Pianist Matthew Hagle is a musician of great versatility and depth, whose performances are a rare mixture of musical understanding, imaginative programming, pianistic mastery and beauty of sound. In solo recitals he often explores the boundaries of the piano repertoire, using thoughtful programming and committed performance to integrate newer repertoire and lesser-known older works within the canon. In a more traditional vein, he has also performed all of Beethoven’s 32 piano sonatas in a series of live radio recitals, and he is currently in the process of performing the complete later pieces of Brahms, mixed with other short pieces, also live on the radio.  Mr. Hagle is also highly valued as a collaborator by many other artists. With violinist Rachel Barton Pine, he has released three acclaimed CDs on the Cedille label, and performed many recitals in North and South America. His piano duo performances with Mio Isoda-Hagle are highlights of the annual Chicago Duo Piano Festival. Other chamber music partners have been the Parker Quartet, the Avalon Quartet, Quintet Attacca, and members of the Chicago Symphony Orchestra. In particular,  he is a frequent recital partner for CSO concertmaster Robert Chen.

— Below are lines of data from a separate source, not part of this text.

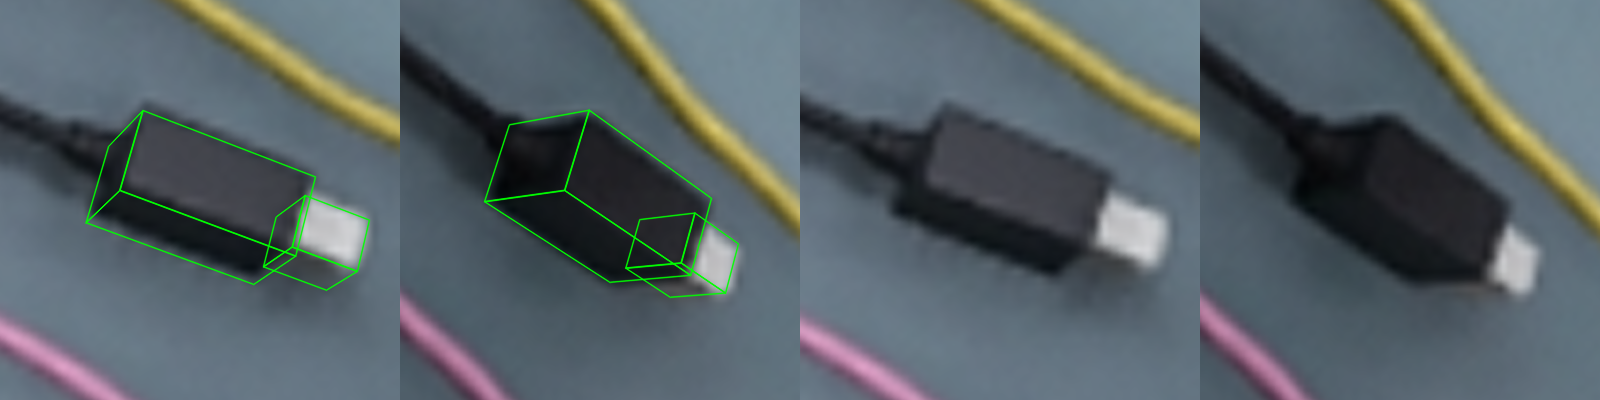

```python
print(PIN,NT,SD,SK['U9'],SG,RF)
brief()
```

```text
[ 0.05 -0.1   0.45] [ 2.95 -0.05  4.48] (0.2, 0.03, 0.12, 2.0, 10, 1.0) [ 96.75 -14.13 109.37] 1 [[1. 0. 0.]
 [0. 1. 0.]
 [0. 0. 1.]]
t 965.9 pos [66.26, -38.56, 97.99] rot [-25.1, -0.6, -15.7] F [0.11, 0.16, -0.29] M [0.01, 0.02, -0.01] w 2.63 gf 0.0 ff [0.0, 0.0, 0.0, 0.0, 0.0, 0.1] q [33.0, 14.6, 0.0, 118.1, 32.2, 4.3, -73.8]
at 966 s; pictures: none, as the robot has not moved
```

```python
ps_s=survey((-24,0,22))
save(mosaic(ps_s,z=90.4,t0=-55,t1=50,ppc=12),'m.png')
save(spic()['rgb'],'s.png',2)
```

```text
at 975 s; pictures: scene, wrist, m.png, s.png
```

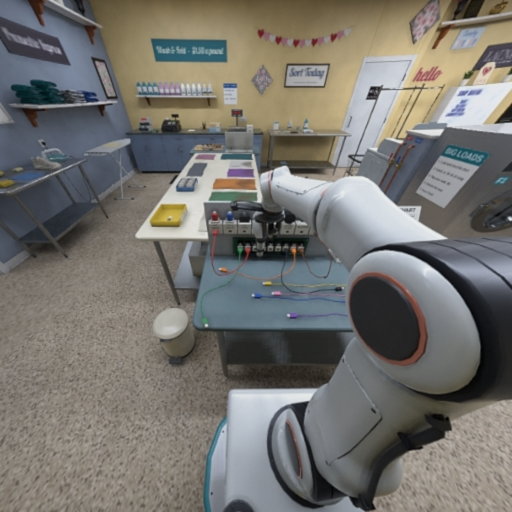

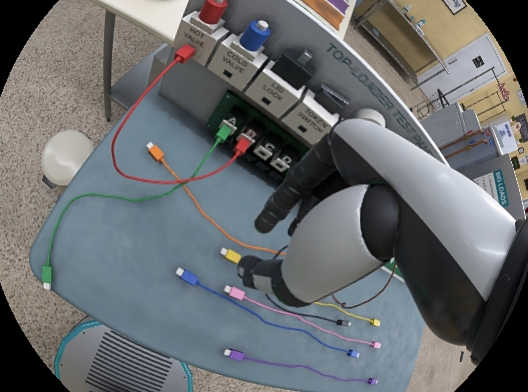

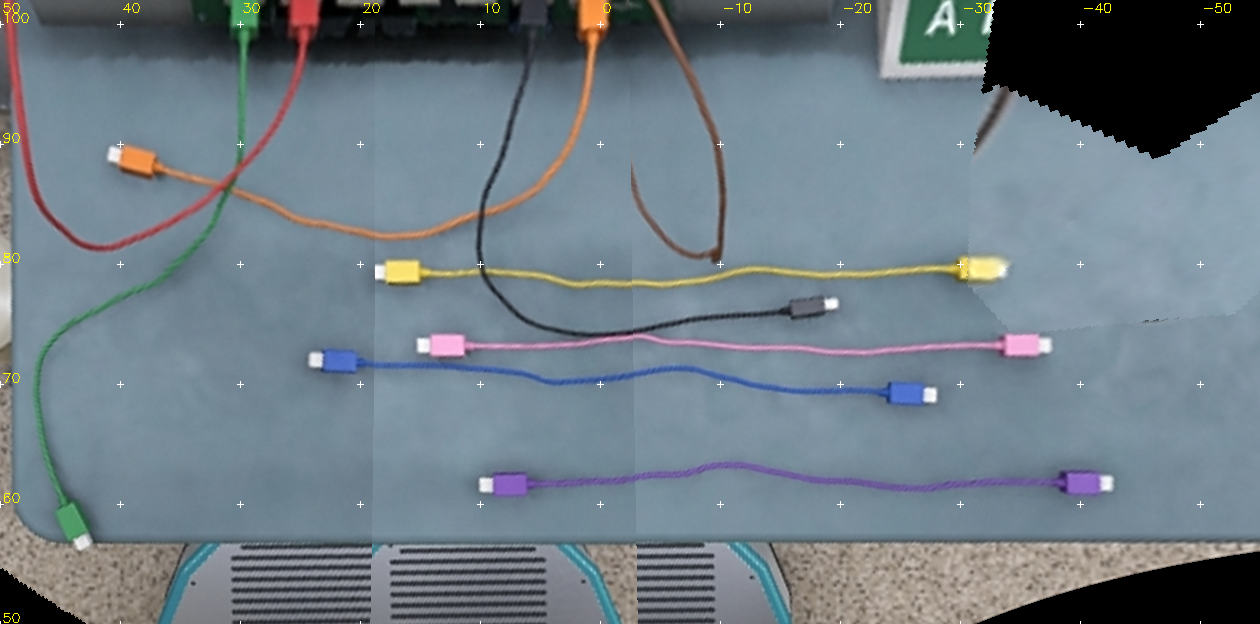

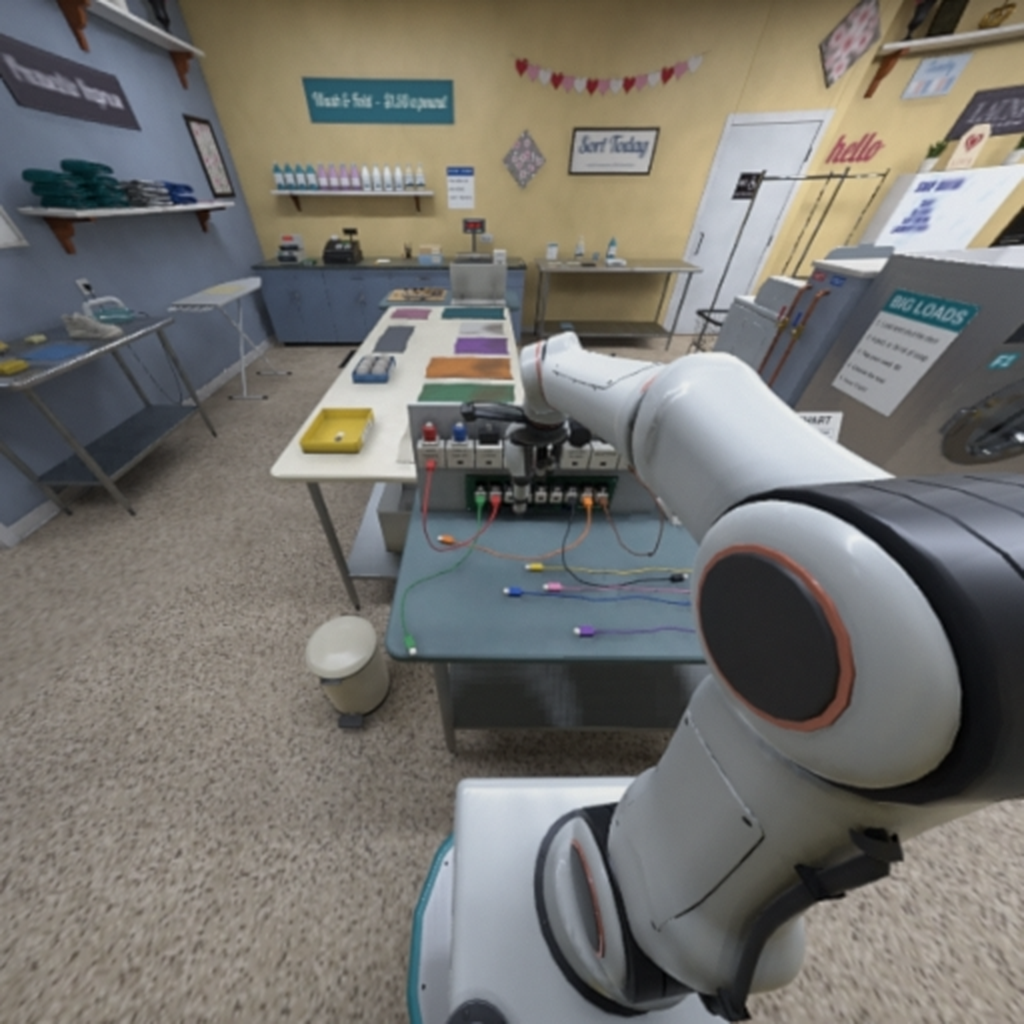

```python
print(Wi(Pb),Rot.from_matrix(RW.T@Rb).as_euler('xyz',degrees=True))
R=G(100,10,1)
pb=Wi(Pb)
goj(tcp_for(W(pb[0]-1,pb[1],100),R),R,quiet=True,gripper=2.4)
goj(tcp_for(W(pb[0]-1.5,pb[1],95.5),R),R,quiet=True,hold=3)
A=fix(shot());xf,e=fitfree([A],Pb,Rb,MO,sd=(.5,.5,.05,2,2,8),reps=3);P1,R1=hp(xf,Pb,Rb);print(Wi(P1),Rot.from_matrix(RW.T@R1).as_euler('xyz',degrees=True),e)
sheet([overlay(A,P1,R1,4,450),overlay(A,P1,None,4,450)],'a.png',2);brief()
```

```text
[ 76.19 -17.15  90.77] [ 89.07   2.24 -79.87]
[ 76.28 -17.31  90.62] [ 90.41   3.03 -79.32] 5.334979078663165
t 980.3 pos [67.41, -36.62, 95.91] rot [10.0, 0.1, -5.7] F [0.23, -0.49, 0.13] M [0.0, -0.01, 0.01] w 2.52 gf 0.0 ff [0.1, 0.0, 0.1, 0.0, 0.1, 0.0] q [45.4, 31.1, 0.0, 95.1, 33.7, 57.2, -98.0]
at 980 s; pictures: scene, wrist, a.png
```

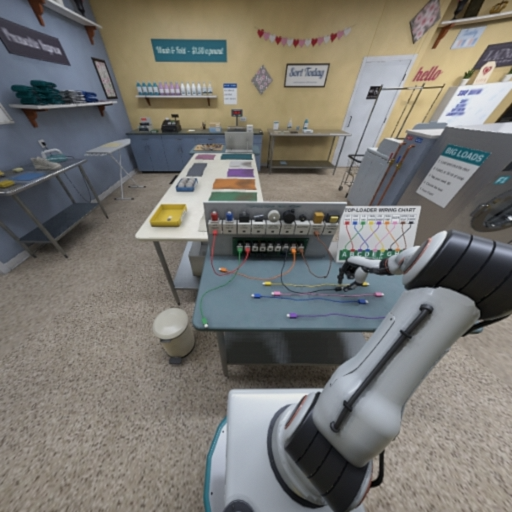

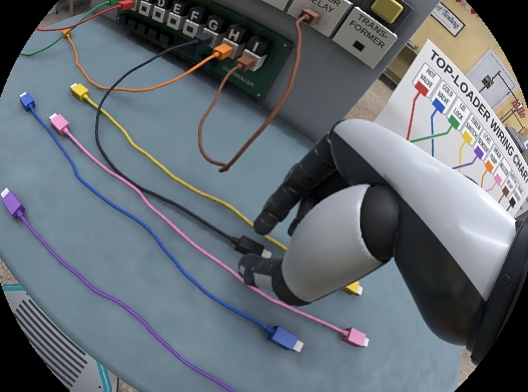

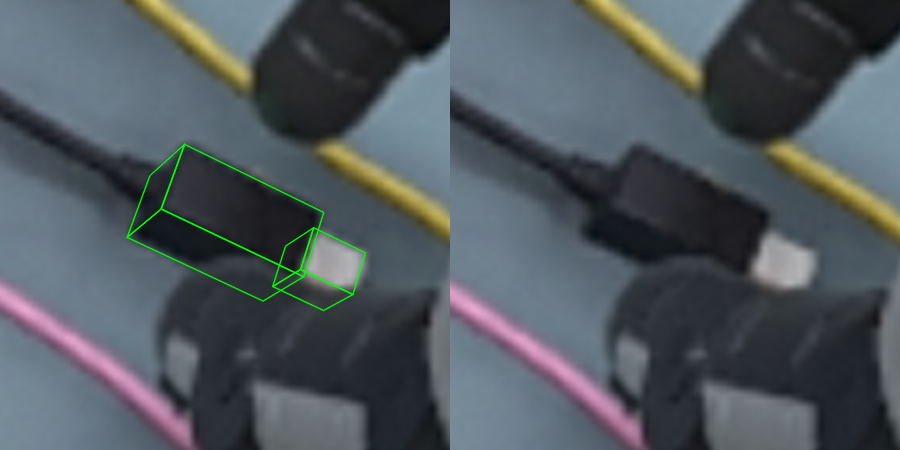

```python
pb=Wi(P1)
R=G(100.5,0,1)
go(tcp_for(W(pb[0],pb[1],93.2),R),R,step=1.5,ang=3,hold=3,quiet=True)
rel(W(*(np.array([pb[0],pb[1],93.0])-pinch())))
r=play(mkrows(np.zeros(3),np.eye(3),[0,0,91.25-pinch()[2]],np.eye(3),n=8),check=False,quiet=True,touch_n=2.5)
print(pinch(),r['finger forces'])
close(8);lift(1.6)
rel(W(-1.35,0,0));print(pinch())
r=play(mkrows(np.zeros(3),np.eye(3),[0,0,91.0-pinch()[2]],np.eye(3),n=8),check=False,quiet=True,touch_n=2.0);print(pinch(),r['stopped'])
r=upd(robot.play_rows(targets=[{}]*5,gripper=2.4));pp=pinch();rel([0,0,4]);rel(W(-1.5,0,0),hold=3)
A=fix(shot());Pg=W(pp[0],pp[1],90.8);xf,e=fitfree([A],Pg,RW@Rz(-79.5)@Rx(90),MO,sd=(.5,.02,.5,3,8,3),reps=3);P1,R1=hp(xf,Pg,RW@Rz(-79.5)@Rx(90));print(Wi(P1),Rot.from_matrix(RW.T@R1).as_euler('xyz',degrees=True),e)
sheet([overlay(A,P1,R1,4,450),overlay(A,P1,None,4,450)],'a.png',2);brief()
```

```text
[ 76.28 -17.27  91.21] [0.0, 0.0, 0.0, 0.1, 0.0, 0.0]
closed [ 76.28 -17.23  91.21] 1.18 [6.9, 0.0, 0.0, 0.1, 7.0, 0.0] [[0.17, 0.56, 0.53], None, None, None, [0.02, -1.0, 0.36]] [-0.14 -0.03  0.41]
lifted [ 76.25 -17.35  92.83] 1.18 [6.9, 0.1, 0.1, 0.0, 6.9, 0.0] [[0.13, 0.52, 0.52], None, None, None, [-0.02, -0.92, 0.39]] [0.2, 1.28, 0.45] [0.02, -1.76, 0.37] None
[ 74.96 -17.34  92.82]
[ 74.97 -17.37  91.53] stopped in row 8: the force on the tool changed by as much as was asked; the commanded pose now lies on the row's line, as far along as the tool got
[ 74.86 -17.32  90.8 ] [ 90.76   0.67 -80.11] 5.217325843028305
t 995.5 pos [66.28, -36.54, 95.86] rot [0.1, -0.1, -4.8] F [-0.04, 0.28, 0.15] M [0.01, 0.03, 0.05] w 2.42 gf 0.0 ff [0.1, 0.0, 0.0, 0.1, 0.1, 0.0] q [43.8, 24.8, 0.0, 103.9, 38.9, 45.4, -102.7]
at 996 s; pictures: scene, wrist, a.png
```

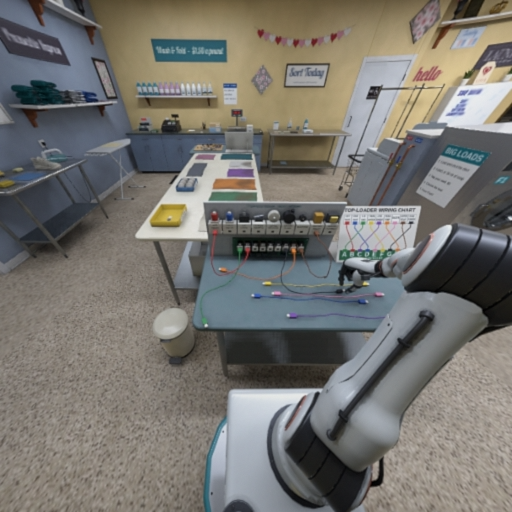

Matthew Hagle has been heard in concert halls throughout the United States, including the National Gallery of Art in Washington D.C., Lincoln Center and Symphony Space in New York, and in concert at the United States Supreme Court. Outside of the U.S., he has performed at venues in England, Canada, Brazil, Australia and Japan. A resident of the Chicago area, Hagle performs frequently at local spaces including the Ravinia Festival, Symphony Center, and the Chicago Cultural Center. Mr. Hagle can often be heard on radio station WFMT in Chicago, and has also been heard on NPR’s “Performance Today” and Minnesota Public Radio’s “St. Paul Sunday Morning”. Among others, the New York Times has described him as “a sensitive pianist”, Clavier Magazine praised the “rare clarity and sweetness” of his playing, and the Springfield (MA.) Republican remarked that he “played with unaffected brilliance and profound understanding”. Mr. Hagle’s performance of Elliott Carter’s Piano Sonata at the 2000 Sydney International Piano Competition drew favorable commentary from pianist Michael Kieran Harvey, covering the competition for Australian national radio.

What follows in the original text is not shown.